Markets, socialism, and communism: a thread
Markets tend to excel at exchanges that are less important (e.g. lemonade) and become monstrous with things that truly matter (e.g. kidneys)
Adam Smith defined economics as being concerned with three broad areas: production (the making of goods and services), consumption (the use of goods and services), and distribution (how the economic product is apportioned: who gets what and how much)

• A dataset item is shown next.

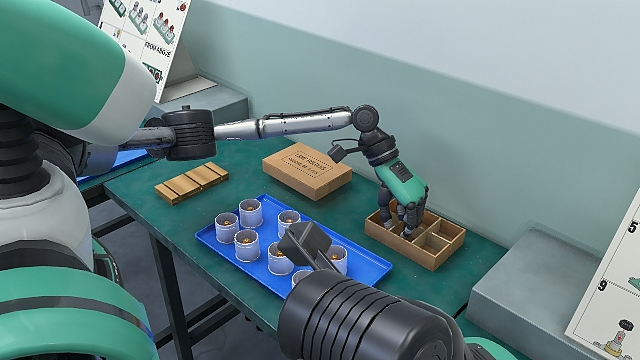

Markets are primarily about the economic sphere of distribution (though market prices affect all three areas), and what I mean when I say they become monstrous with things that matter, is that markets not only provide, but are also a way of rationing & denying goods & services
Now this rationing effect is ok for certain things, like perhaps designer clothing and other luxury goods, but when goods and services that are vital to human life and flourishing are sold in markets, the inevitable result is that some will not have access to them,
because they cannot afford it. That is a kind of structural monstrosity that will inexorably lead to mass human suffering
Is this some kind of dark prophecy? No, it is a description of our current world, in which 9 million people starve to death each year globally. Another 3.5 million perish each year due to lack of access to clean water. Another 1.5 million die due to vaccine-preventable illnesses
And this only really scratches the surface of the structural violence of capitalism, violence which is created and enforced through markets and the maintenance of private property, even at the cost of tens of millions of lives destroyed each and every year
In the field of economics, sometimes this brutality is bundled up under the heading of ‘market failures’, as if to imply that markets don’t mean to do this, it isn’t a case in point of markets simply doing what they do, they simply have failed and may need a correction
This is why most societies place limits on markets for certain things, such as human beings, organs, blood, sexual services, the killing of others, etc., even while allowing and encouraging markets for many other goods and services
But this limiting of markets does not have an immediate connection to communism, which I define and discuss in greater detail here: https://twitter.com/asatarbair/status/1352061678314168320
It is not correct to say capitalism equals markets, and hence communism equals the lack of markets, for instance. Communism has long been understood to be a classless society based on sharing and cooperation, a notion far older than Marxism.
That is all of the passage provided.